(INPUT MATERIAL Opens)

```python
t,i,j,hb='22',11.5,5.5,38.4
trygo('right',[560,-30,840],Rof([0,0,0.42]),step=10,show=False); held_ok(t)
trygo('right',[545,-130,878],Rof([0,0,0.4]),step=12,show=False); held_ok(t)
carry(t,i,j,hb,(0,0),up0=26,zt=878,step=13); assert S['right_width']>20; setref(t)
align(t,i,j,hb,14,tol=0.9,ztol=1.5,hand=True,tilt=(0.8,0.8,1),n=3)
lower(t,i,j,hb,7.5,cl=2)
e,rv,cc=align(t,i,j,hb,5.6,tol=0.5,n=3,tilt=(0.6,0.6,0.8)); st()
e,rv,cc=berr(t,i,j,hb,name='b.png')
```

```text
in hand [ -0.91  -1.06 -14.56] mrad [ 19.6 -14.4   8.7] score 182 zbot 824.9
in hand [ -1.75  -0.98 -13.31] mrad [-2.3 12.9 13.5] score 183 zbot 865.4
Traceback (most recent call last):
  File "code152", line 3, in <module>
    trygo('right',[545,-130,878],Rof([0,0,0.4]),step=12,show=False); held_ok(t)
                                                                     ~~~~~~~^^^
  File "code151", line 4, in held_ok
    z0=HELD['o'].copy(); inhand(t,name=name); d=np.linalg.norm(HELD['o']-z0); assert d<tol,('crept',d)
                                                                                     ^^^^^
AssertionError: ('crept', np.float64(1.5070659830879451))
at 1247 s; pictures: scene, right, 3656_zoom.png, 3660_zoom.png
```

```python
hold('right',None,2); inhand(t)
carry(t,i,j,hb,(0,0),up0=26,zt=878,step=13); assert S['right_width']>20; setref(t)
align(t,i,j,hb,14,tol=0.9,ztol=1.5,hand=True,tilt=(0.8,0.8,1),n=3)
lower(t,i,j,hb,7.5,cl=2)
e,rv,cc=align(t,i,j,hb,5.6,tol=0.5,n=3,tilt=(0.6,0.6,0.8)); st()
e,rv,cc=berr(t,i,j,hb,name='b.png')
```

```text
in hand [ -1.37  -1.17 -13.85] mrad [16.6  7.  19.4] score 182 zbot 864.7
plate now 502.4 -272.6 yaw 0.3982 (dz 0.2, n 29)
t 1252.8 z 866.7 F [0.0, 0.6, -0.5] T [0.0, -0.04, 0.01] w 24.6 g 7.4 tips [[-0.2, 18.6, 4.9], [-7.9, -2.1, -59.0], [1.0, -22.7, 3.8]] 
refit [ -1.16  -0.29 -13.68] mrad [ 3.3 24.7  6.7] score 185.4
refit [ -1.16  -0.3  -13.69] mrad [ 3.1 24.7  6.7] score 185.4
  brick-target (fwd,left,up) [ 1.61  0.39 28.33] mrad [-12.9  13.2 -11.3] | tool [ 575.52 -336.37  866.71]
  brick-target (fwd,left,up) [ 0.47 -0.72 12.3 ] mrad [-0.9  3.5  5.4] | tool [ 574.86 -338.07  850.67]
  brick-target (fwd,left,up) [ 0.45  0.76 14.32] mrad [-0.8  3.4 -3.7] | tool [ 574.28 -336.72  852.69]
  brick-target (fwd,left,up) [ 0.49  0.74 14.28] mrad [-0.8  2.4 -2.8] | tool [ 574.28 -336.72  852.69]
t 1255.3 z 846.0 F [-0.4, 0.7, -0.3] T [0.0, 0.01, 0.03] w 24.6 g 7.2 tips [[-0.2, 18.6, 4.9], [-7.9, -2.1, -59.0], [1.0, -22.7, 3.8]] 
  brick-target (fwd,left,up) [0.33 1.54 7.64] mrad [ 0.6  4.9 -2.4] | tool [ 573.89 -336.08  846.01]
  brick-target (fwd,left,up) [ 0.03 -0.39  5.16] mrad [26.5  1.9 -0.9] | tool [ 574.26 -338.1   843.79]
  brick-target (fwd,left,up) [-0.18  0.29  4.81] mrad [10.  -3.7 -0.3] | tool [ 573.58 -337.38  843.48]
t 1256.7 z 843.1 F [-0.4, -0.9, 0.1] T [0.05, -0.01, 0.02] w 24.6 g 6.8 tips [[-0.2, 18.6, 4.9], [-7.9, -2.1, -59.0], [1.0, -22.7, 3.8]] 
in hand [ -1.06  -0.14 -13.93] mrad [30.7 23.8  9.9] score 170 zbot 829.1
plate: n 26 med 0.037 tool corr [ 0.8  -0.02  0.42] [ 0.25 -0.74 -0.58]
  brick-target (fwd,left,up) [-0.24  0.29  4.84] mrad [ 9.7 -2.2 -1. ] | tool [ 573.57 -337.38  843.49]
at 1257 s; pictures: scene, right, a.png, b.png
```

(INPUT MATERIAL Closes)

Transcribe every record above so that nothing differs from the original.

```python
t,i,j,hb='22',11.5,5.5,38.4
trygo('right',[560,-30,840],Rof([0,0,0.42]),step=10,show=False); held_ok(t)
trygo('right',[545,-130,878],Rof([0,0,0.4]),step=12,show=False); held_ok(t)
carry(t,i,j,hb,(0,0),up0=26,zt=878,step=13); assert S['right_width']>20; setref(t)
align(t,i,j,hb,14,tol=0.9,ztol=1.5,hand=True,tilt=(0.8,0.8,1),n=3)
lower(t,i,j,hb,7.5,cl=2)
e,rv,cc=align(t,i,j,hb,5.6,tol=0.5,n=3,tilt=(0.6,0.6,0.8)); st()
e,rv,cc=berr(t,i,j,hb,name='b.png')
```

```text
in hand [ -0.91  -1.06 -14.56] mrad [ 19.6 -14.4   8.7] score 182 zbot 824.9
in hand [ -1.75  -0.98 -13.31] mrad [-2.3 12.9 13.5] score 183 zbot 865.4
Traceback (most recent call last):
  File "code152", line 3, in <module>
    trygo('right',[545,-130,878],Rof([0,0,0.4]),step=12,show=False); held_ok(t)
                                                                     ~~~~~~~^^^
  File "code151", line 4, in held_ok
    z0=HELD['o'].copy(); inhand(t,name=name); d=np.linalg.norm(HELD['o']-z0); assert d<tol,('crept',d)
                                                                                     ^^^^^
AssertionError: ('crept', np.float64(1.5070659830879451))
at 1247 s; pictures: scene, right, 3656_zoom.png, 3660_zoom.png
```

```python
hold('right',None,2); inhand(t)
carry(t,i,j,hb,(0,0),up0=26,zt=878,step=13); assert S['right_width']>20; setref(t)
align(t,i,j,hb,14,tol=0.9,ztol=1.5,hand=True,tilt=(0.8,0.8,1),n=3)
lower(t,i,j,hb,7.5,cl=2)
e,rv,cc=align(t,i,j,hb,5.6,tol=0.5,n=3,tilt=(0.6,0.6,0.8)); st()
e,rv,cc=berr(t,i,j,hb,name='b.png')
```

```text
in hand [ -1.37  -1.17 -13.85] mrad [16.6  7.  19.4] score 182 zbot 864.7
plate now 502.4 -272.6 yaw 0.3982 (dz 0.2, n 29)
t 1252.8 z 866.7 F [0.0, 0.6, -0.5] T [0.0, -0.04, 0.01] w 24.6 g 7.4 tips [[-0.2, 18.6, 4.9], [-7.9, -2.1, -59.0], [1.0, -22.7, 3.8]] 
refit [ -1.16  -0.29 -13.68] mrad [ 3.3 24.7  6.7] score 185.4
refit [ -1.16  -0.3  -13.69] mrad [ 3.1 24.7  6.7] score 185.4
  brick-target (fwd,left,up) [ 1.61  0.39 28.33] mrad [-12.9  13.2 -11.3] | tool [ 575.52 -336.37  866.71]
  brick-target (fwd,left,up) [ 0.47 -0.72 12.3 ] mrad [-0.9  3.5  5.4] | tool [ 574.86 -338.07  850.67]
  brick-target (fwd,left,up) [ 0.45  0.76 14.32] mrad [-0.8  3.4 -3.7] | tool [ 574.28 -336.72  852.69]
  brick-target (fwd,left,up) [ 0.49  0.74 14.28] mrad [-0.8  2.4 -2.8] | tool [ 574.28 -336.72  852.69]
t 1255.3 z 846.0 F [-0.4, 0.7, -0.3] T [0.0, 0.01, 0.03] w 24.6 g 7.2 tips [[-0.2, 18.6, 4.9], [-7.9, -2.1, -59.0], [1.0, -22.7, 3.8]] 
  brick-target (fwd,left,up) [0.33 1.54 7.64] mrad [ 0.6  4.9 -2.4] | tool [ 573.89 -336.08  846.01]
  brick-target (fwd,left,up) [ 0.03 -0.39  5.16] mrad [26.5  1.9 -0.9] | tool [ 574.26 -338.1   843.79]
  brick-target (fwd,left,up) [-0.18  0.29  4.81] mrad [10.  -3.7 -0.3] | tool [ 573.58 -337.38  843.48]
t 1256.7 z 843.1 F [-0.4, -0.9, 0.1] T [0.05, -0.01, 0.02] w 24.6 g 6.8 tips [[-0.2, 18.6, 4.9], [-7.9, -2.1, -59.0], [1.0, -22.7, 3.8]] 
in hand [ -1.06  -0.14 -13.93] mrad [30.7 23.8  9.9] score 170 zbot 829.1
plate: n 26 med 0.037 tool corr [ 0.8  -0.02  0.42] [ 0.25 -0.74 -0.58]
  brick-target (fwd,left,up) [-0.24  0.29  4.84] mrad [ 9.7 -2.2 -1. ] | tool [ 573.57 -337.38  843.49]
at 1257 s; pictures: scene, right, a.png, b.png
```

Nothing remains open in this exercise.